Unser zweites Album steht an und eigentlich sollte es schon längst draußen sein. Wir haben auch bereits 15 Songs eingespielt, von denen es vielleicht 13 auf das Album schaffen werden. Momentan fehlt uns das Geld für das Abmischen. Die Songs konnten wir noch mit überschaubarem Budget einspielen, für das Abmischen benötigen wir jetzt aber geschätzt 2.000 Euro, die wir momentan nicht haben. Es ist uns wichtig, dass die Songs gut abgemischt werden, mit den Aufnahmen bisher sind wir absolut zufrieden und wir möchten das Gesamtergebnis nicht mit einem minderwertigen Mix gefährden. In den nächsten Wochen stehen einige Konzerte an, bei denen hoffentlich ein paar Euro überbleiben. Den Rest müssen wir mit der Band dann privat zusammenkratzen.

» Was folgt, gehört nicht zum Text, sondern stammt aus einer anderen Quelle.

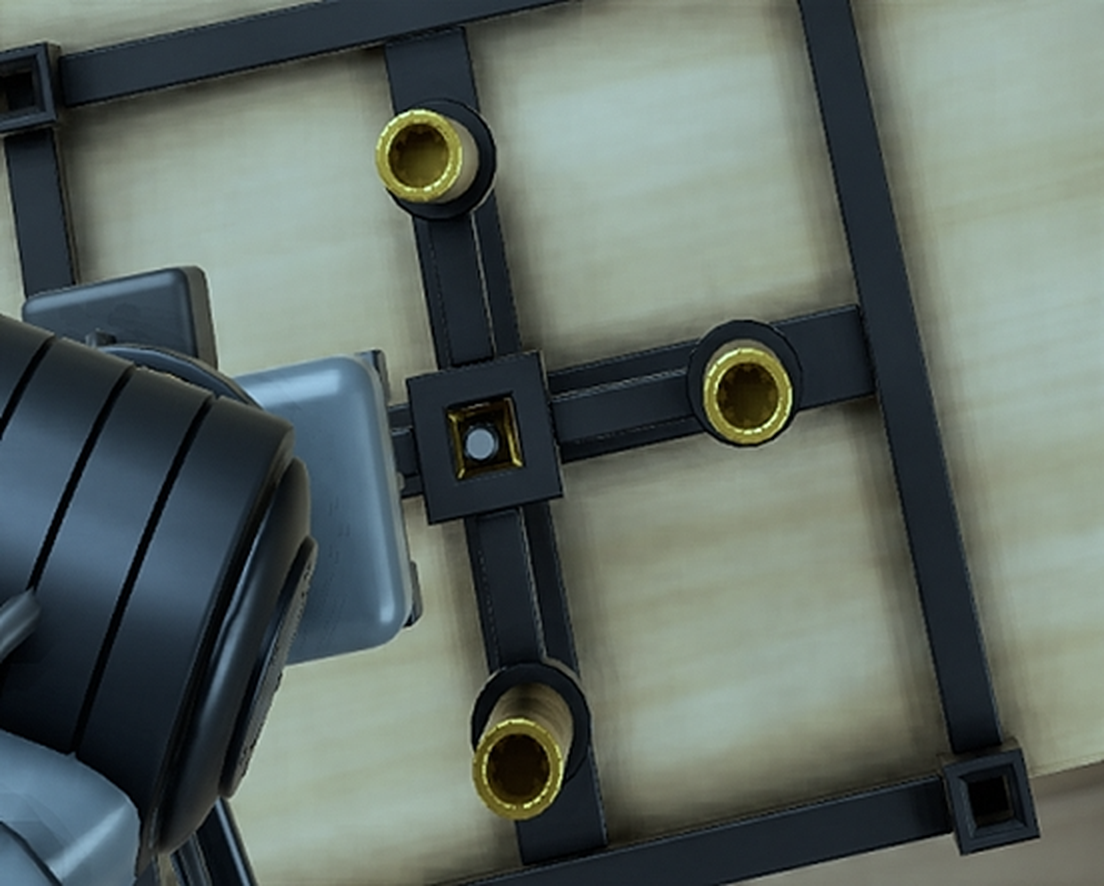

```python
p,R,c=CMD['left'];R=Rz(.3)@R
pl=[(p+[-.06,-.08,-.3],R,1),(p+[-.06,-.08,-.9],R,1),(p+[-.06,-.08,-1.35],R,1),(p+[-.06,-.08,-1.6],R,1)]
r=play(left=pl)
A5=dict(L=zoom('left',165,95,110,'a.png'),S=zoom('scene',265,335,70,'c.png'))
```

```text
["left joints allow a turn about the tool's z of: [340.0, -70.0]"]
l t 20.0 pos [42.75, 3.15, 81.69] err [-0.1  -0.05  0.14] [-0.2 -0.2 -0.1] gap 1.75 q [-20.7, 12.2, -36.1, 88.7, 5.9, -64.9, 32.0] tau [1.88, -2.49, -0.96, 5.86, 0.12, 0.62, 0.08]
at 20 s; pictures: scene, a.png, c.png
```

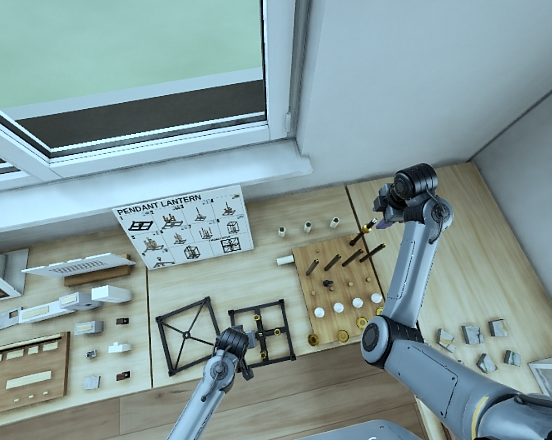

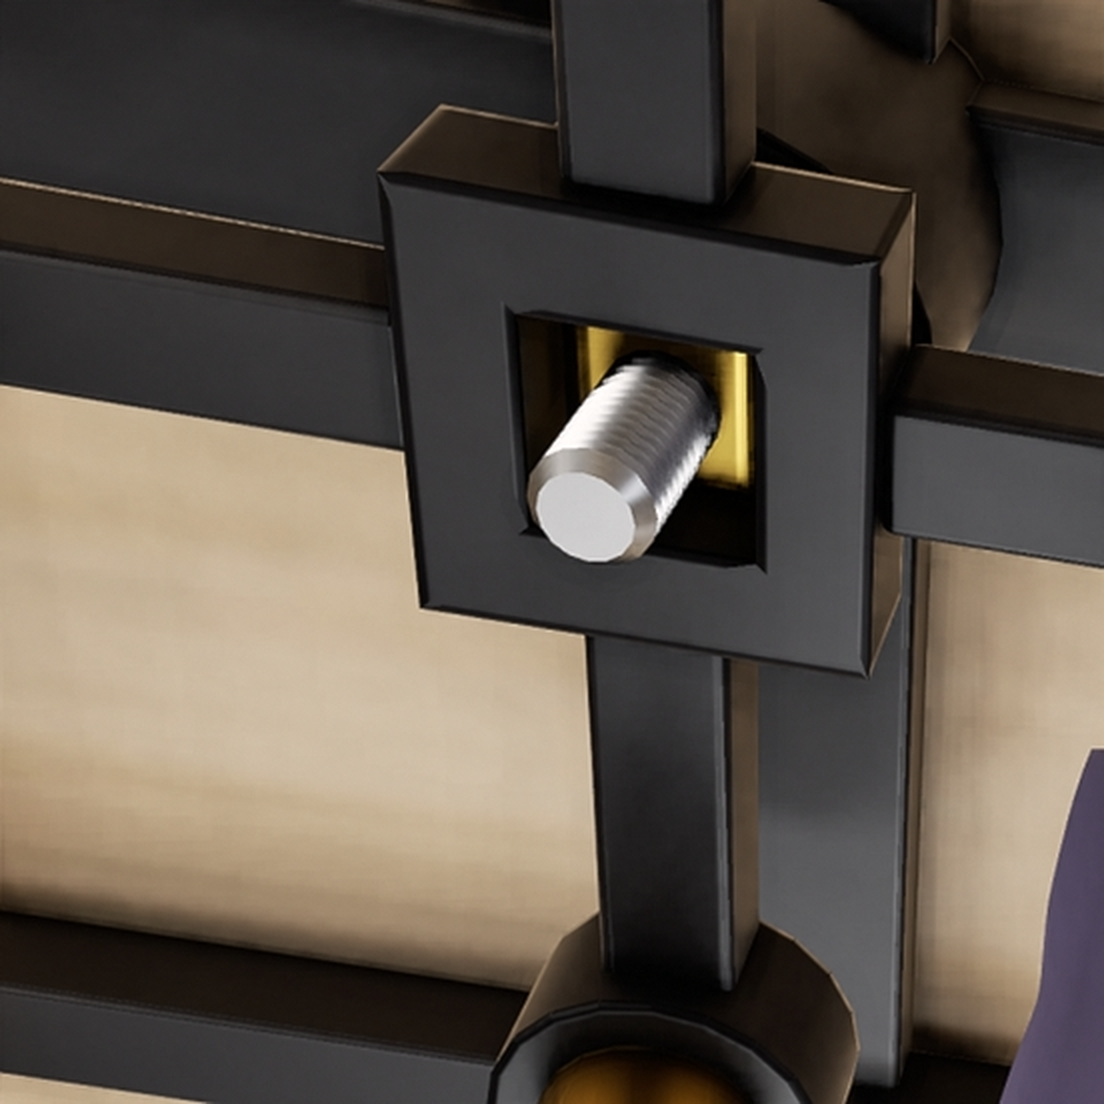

Momentan hört man von immer mehr Tonträgern, die über Crowdfunding finanziert werden. Ist das keine Alternative für euch?

Wir haben in der Band über die Möglichkeit gesprochen. Aber es ist uns einfach zu unsicher. Wir wollten nicht Geld einnehmen mit einem Versprechen, bei dem es nicht sicher ist, dass wir es auch erfüllen können. Wenn uns jemand vorab Geld gibt, weil er davon ausgeht, dass wir ihm nach ein paar Wochen eine LP zuschicken, und dann finden wir kein Label, das unser Album auf Vinyl rausbringt, das Risiko wollten wir dann doch nicht eingehen. Für die CD haben wir immerhin schon ein Label gefunden: Wie unser erstes Album wird sie auf dem japanischen Label SP Records erscheinen. Für die Vinyl-Variante hat ein Label aus Madrid Interesse signalisiert. Wenn die ersten Songs abgemischt sind, werden wir das hoffentlich endgültig klarmachen können. Wir hoffen auf jeden Fall, dass wir spätestens im Spätsommer beide Formate an den Start bringen werden.